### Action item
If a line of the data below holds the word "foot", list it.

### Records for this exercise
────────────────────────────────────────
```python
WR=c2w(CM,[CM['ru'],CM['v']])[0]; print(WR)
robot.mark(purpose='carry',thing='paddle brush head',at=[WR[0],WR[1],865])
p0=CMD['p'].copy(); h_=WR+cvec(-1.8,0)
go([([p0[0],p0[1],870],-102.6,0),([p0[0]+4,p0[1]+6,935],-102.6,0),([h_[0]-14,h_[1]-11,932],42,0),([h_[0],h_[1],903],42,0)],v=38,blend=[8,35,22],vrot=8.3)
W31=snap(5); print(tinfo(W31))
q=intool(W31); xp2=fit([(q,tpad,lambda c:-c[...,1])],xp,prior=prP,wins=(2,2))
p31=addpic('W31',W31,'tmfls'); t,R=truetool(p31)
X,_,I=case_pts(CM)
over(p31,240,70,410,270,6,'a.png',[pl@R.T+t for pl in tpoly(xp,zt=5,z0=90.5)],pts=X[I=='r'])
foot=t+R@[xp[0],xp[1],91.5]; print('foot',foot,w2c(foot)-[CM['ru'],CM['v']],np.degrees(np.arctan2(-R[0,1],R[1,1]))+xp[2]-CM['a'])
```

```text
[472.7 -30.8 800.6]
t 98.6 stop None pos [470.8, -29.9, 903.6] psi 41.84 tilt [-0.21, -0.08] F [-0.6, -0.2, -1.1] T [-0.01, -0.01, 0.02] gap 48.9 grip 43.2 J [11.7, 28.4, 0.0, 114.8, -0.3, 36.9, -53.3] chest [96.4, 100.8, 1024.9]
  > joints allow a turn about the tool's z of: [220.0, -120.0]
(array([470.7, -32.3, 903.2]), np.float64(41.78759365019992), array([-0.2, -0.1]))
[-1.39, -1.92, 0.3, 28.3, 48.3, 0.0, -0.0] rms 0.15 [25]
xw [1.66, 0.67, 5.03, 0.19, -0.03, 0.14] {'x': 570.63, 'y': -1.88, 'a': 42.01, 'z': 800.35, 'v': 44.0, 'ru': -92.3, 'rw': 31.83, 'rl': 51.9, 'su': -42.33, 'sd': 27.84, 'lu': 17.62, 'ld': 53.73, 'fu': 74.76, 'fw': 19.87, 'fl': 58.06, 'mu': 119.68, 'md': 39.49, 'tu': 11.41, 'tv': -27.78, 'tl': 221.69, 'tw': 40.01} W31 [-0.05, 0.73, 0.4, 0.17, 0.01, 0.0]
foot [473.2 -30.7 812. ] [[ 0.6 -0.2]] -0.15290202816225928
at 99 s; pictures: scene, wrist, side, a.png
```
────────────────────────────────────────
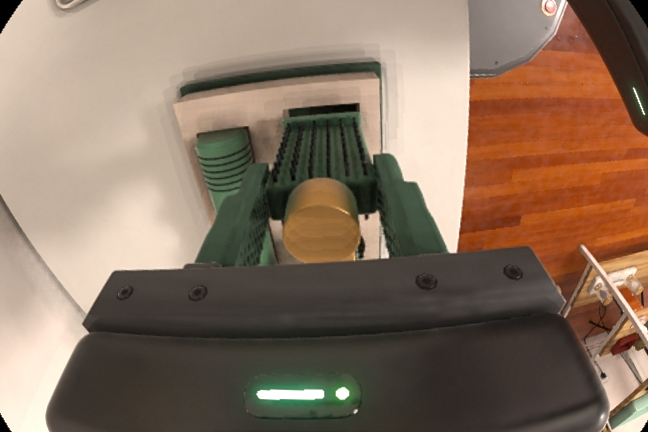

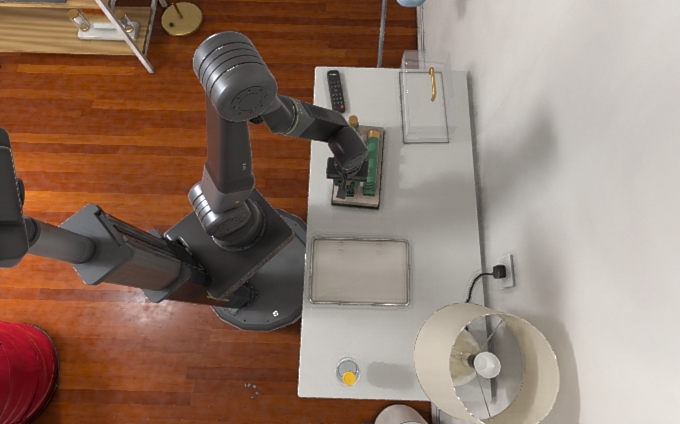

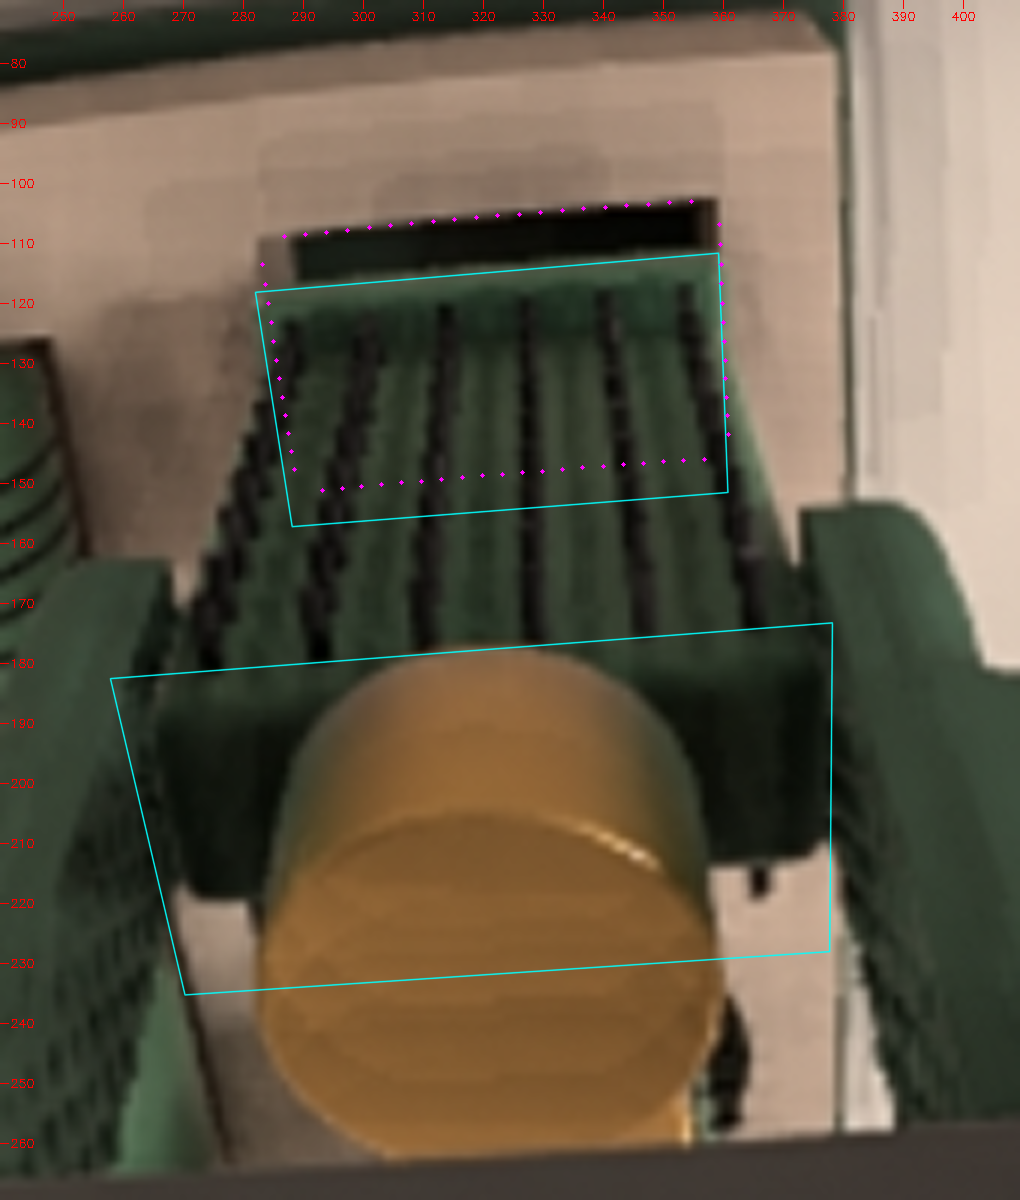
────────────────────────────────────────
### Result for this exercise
foot=t+R@[xp[0],xp[1],91.5]; print('foot',foot,w2c(foot)-[CM['ru'],CM['v']],np.degrees(np.arctan2(-R[0,1],R[1,1]))+xp[2]-CM['a'])
foot [473.2 -30.7 812. ] [[ 0.6 -0.2]] -0.15290202816225928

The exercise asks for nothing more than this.